Le scandale éclate à la fin de l'année 2012. La Chine découvre alors des teneurs importantes en phtalates, des substances chimiques utilisées dans la fabrication des plastiques, dans certains de ses propres alcools. Une liqueur de la société Jiugui est la première incriminée avec des niveaux de phtalates qui peuvent atteindre deux fois et demie le maximum autorisé. Un autre alcool haut de gamme, exporté aux États-Unis, est ensuite pointé du doigt pour ses teneurs excessives.

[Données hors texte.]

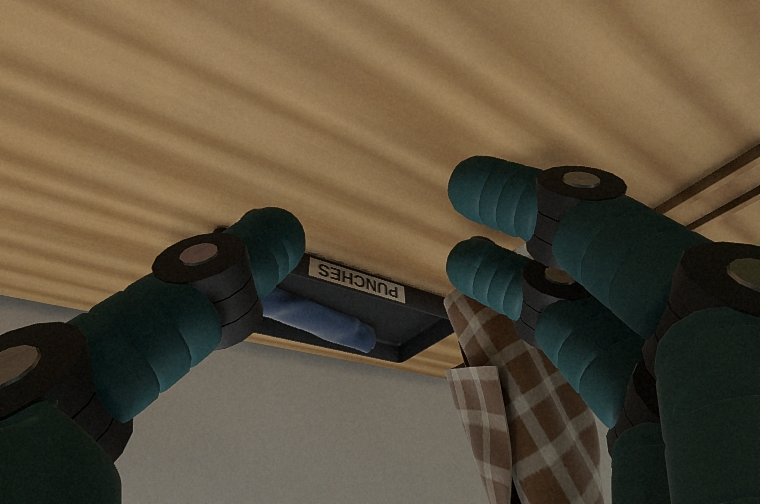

Ces découvertes provoquent un effet boule de neige. La Chine se met à contrôler tous les alcools importés, au premier rang desquels figure le cognac. Le 27 février, le quotidien « La Charente libre » annonce que les douanes ont bloqué des conteneurs à leur arrivée dans des ports chinois, provoquant la consternation dans les Charentes.
Quelques jours plus tard, le Bureau national interprofessionnel du cognac (BNIC) assure que les lots bloqués ne sont que des cas isolés. « Notre filière a fourni aux autorités chinoises les certificats nécessaires pour permettre l'entrée des cognacs sur le territoire chinois, affirme Jean-Marc Morel, président du BNIC. La mise en place de ces nouvelles procédures a généré des ralentissements dans le dédouanement. »

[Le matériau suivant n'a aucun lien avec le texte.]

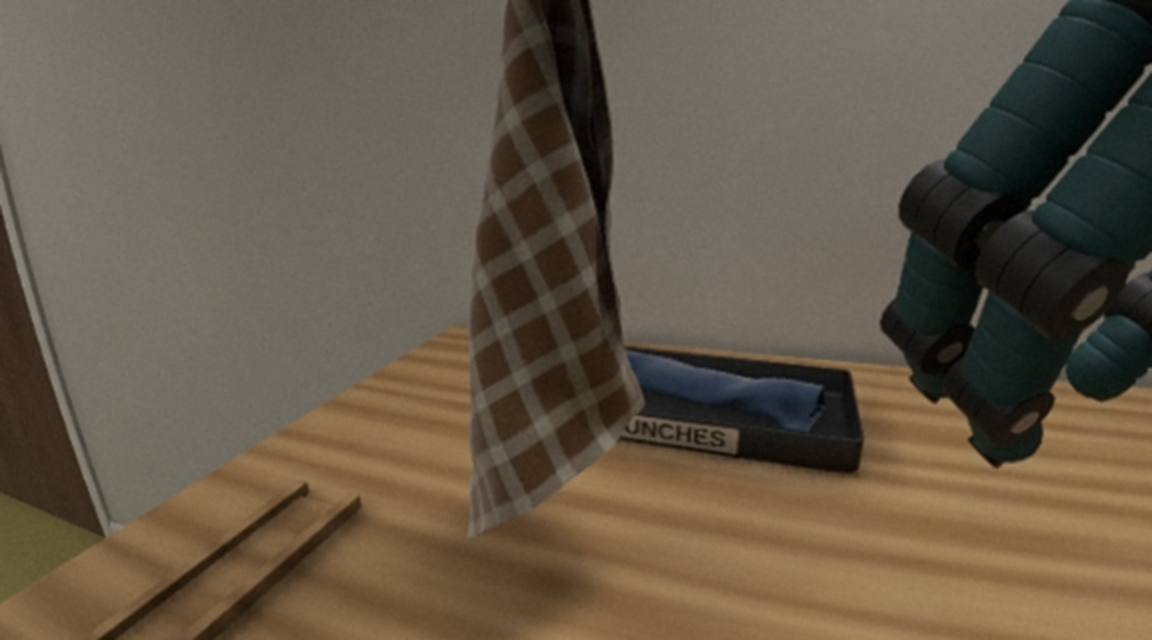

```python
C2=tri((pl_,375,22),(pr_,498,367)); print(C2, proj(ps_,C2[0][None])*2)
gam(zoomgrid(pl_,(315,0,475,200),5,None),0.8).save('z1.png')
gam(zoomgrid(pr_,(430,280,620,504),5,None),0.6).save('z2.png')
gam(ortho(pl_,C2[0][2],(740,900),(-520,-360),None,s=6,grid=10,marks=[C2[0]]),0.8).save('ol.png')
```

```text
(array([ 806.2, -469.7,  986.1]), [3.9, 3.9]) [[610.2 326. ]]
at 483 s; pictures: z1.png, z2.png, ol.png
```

Dans certains vins, des teneurs très élevées
L'affaire prend une telle ampleur que le 8 mars, Nicole Bricq, la ministre du Commerce extérieur, s'est rendue à Cognac (Charente) pour garantir à la viticulture locale que « tout l'appareil d'État est mobilisé pour dégager au plus vite les lots bloqués du côté chinois ».
Très vite, l'onde de choc s'étend à l'ensemble du vignoble. Depuis le début de l'année, un peu partout en France, les laboratoires d'oenologie font face à un afflux de demandes d'analyses. « La grande majorité nous est demandée pour des vins destinés au marché chinois, mais nous avons également affaire à des viticulteurs qui veulent contrôler leur production », explique Vincent Bouazza, du laboratoire Dubernet, près de Narbonne (Aude).

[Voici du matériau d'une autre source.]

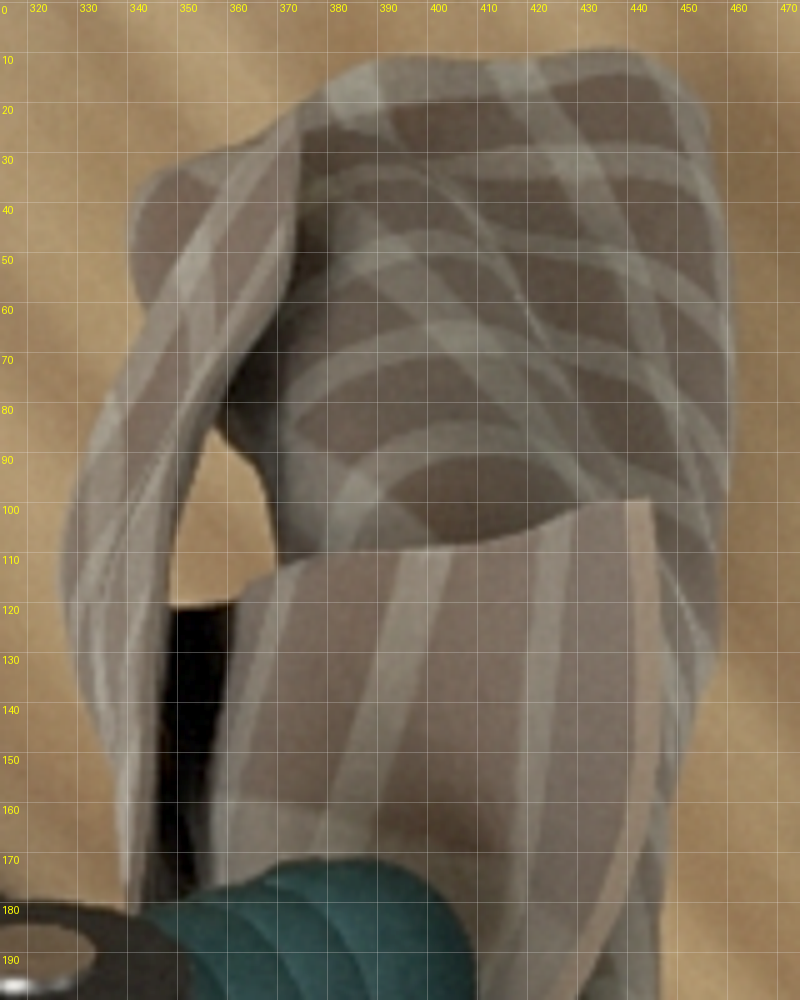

« Nous avons déjà eu des vins avec des teneurs en dibutyl phtalate (le phtalate le plus abondant dans les vins) supérieures à 1 mg/l », signale Marie-Dominique Labadie, cogérante du laboratoire Excell, à Mérignac (Gironde). Cette molécule est limitée à 0,3 mg/l en Chine dans les eaux-de-vie et dans les vins.
Une nouvelle génération de résines et de plastiques
En apprenant que leur vin dépasse la limite autorisée en Chine, certains vignerons sont surpris et s'étonnent des résultats de l'analyse. « J'ai l'exemple d'un petit viticulteur qui est dans une démarche de respect de l'environnement et qui fait tout pour produire un vin de qualité. Il a été catastrophé en apprenant que son vin possédait des teneurs élevées en phtalates », rapporte Cédric Courtois, directeur scientifique du laboratoire Vect'oeur, à Savigny-lès-Beaune (Côte-d'Or). Pour les caves touchées, le plus gros problème reste d'identifier la source des contaminations. Les phtalates peuvent être présents dans tous les ustensiles ou contenants en plastique entrant en contact avec le vin : du bidon de SO2 aux résines époxy couvrant les cuves en passant par les tuyaux ou les bacs de remontage. « Nous avons eu un vin avec une teneur en dibutyl phtalate de 3 mg/l.
Nous nous sommes aperçus qu'il avait passé beaucoup de temps au contact de résines époxy », indique Marie-Dominique Labadie.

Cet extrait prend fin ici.